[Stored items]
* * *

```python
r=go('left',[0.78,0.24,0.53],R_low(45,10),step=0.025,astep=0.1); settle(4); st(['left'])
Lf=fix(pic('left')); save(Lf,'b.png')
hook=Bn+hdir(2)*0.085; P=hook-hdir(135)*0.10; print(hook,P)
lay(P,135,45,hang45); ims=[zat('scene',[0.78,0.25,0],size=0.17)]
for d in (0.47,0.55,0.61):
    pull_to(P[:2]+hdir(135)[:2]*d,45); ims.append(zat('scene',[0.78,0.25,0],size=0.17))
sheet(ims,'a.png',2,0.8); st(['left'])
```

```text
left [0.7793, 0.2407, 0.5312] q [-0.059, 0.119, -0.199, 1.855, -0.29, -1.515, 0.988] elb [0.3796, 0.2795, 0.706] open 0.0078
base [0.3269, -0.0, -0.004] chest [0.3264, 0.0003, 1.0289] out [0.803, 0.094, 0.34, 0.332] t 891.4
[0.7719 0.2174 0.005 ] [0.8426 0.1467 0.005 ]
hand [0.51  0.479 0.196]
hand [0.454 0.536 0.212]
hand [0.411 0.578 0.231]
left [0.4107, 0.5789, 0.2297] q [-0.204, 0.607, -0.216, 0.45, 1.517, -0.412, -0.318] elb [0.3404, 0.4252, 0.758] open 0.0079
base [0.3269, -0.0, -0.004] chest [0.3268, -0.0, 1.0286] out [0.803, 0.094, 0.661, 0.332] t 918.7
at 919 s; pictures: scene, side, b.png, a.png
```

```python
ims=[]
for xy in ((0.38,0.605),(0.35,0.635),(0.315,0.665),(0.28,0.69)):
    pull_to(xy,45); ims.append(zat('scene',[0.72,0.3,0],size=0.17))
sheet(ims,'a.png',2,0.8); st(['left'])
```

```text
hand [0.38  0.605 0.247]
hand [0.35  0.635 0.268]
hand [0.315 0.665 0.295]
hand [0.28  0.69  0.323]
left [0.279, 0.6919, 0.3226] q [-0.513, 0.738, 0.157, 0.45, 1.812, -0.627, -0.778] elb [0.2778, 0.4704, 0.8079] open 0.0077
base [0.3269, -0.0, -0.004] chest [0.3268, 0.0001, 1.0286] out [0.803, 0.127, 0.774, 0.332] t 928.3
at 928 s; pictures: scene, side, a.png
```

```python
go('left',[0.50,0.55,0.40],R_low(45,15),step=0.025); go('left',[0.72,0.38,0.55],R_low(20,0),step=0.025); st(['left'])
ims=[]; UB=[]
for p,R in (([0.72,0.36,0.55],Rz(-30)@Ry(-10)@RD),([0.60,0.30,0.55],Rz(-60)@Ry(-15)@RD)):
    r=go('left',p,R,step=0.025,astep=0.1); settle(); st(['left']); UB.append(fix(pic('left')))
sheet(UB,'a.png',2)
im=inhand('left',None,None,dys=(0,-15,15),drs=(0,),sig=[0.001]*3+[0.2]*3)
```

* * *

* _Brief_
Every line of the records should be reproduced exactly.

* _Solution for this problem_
```python
r=go('left',[0.78,0.24,0.53],R_low(45,10),step=0.025,astep=0.1); settle(4); st(['left'])
Lf=fix(pic('left')); save(Lf,'b.png')
hook=Bn+hdir(2)*0.085; P=hook-hdir(135)*0.10; print(hook,P)
lay(P,135,45,hang45); ims=[zat('scene',[0.78,0.25,0],size=0.17)]
for d in (0.47,0.55,0.61):
    pull_to(P[:2]+hdir(135)[:2]*d,45); ims.append(zat('scene',[0.78,0.25,0],size=0.17))
sheet(ims,'a.png',2,0.8); st(['left'])
```

```text
left [0.7793, 0.2407, 0.5312] q [-0.059, 0.119, -0.199, 1.855, -0.29, -1.515, 0.988] elb [0.3796, 0.2795, 0.706] open 0.0078
base [0.3269, -0.0, -0.004] chest [0.3264, 0.0003, 1.0289] out [0.803, 0.094, 0.34, 0.332] t 891.4
[0.7719 0.2174 0.005 ] [0.8426 0.1467 0.005 ]
hand [0.51  0.479 0.196]
hand [0.454 0.536 0.212]
hand [0.411 0.578 0.231]
left [0.4107, 0.5789, 0.2297] q [-0.204, 0.607, -0.216, 0.45, 1.517, -0.412, -0.318] elb [0.3404, 0.4252, 0.758] open 0.0079
base [0.3269, -0.0, -0.004] chest [0.3268, -0.0, 1.0286] out [0.803, 0.094, 0.661, 0.332] t 918.7
at 919 s; pictures: scene, side, b.png, a.png
```

```python
ims=[]
for xy in ((0.38,0.605),(0.35,0.635),(0.315,0.665),(0.28,0.69)):
    pull_to(xy,45); ims.append(zat('scene',[0.72,0.3,0],size=0.17))
sheet(ims,'a.png',2,0.8); st(['left'])
```

```text
hand [0.38  0.605 0.247]
hand [0.35  0.635 0.268]
hand [0.315 0.665 0.295]
hand [0.28  0.69  0.323]
left [0.279, 0.6919, 0.3226] q [-0.513, 0.738, 0.157, 0.45, 1.812, -0.627, -0.778] elb [0.2778, 0.4704, 0.8079] open 0.0077
base [0.3269, -0.0, -0.004] chest [0.3268, 0.0001, 1.0286] out [0.803, 0.127, 0.774, 0.332] t 928.3
at 928 s; pictures: scene, side, a.png
```

```python
go('left',[0.50,0.55,0.40],R_low(45,15),step=0.025); go('left',[0.72,0.38,0.55],R_low(20,0),step=0.025); st(['left'])
ims=[]; UB=[]
for p,R in (([0.72,0.36,0.55],Rz(-30)@Ry(-10)@RD),([0.60,0.30,0.55],Rz(-60)@Ry(-15)@RD)):
    r=go('left',p,R,step=0.025,astep=0.1); settle(); st(['left']); UB.append(fix(pic('left')))
sheet(UB,'a.png',2)
im=inhand('left',None,None,dys=(0,-15,15),drs=(0,),sig=[0.001]*3+[0.2]*3)
```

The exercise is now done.